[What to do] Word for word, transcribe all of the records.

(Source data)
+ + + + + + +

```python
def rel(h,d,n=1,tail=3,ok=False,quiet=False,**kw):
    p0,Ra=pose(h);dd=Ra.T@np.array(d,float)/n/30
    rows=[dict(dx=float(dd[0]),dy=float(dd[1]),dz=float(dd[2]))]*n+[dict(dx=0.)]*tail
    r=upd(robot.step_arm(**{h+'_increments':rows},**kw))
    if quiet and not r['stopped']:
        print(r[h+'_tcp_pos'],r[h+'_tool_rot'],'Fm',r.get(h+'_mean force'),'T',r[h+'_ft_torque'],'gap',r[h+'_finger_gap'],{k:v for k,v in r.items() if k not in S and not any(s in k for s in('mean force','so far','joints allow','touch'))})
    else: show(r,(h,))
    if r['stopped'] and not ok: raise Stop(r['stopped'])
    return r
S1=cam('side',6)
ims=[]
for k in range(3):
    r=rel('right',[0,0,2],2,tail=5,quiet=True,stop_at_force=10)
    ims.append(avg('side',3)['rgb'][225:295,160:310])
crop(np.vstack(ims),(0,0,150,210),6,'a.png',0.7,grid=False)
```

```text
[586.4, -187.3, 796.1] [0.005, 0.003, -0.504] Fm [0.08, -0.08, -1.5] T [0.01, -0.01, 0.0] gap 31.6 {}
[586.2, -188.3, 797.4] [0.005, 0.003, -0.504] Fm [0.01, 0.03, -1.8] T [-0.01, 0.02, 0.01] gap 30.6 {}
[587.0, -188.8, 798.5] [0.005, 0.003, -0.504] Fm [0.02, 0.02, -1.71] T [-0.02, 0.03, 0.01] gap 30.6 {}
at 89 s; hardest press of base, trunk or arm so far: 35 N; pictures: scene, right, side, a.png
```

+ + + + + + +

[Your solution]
```python
def rel(h,d,n=1,tail=3,ok=False,quiet=False,**kw):
    p0,Ra=pose(h);dd=Ra.T@np.array(d,float)/n/30
    rows=[dict(dx=float(dd[0]),dy=float(dd[1]),dz=float(dd[2]))]*n+[dict(dx=0.)]*tail
    r=upd(robot.step_arm(**{h+'_increments':rows},**kw))
    if quiet and not r['stopped']:
        print(r[h+'_tcp_pos'],r[h+'_tool_rot'],'Fm',r.get(h+'_mean force'),'T',r[h+'_ft_torque'],'gap',r[h+'_finger_gap'],{k:v for k,v in r.items() if k not in S and not any(s in k for s in('mean force','so far','joints allow','touch'))})
    else: show(r,(h,))
    if r['stopped'] and not ok: raise Stop(r['stopped'])
    return r
S1=cam('side',6)
ims=[]
for k in range(3):
    r=rel('right',[0,0,2],2,tail=5,quiet=True,stop_at_force=10)
    ims.append(avg('side',3)['rgb'][225:295,160:310])
crop(np.vstack(ims),(0,0,150,210),6,'a.png',0.7,grid=False)
```

```text
[586.4, -187.3, 796.1] [0.005, 0.003, -0.504] Fm [0.08, -0.08, -1.5] T [0.01, -0.01, 0.0] gap 31.6 {}
[586.2, -188.3, 797.4] [0.005, 0.003, -0.504] Fm [0.01, 0.03, -1.8] T [-0.01, 0.02, 0.01] gap 30.6 {}
[587.0, -188.8, 798.5] [0.005, 0.003, -0.504] Fm [0.02, 0.02, -1.71] T [-0.02, 0.03, 0.01] gap 30.6 {}
at 89 s; hardest press of base, trunk or arm so far: 35 N; pictures: scene, right, side, a.png
```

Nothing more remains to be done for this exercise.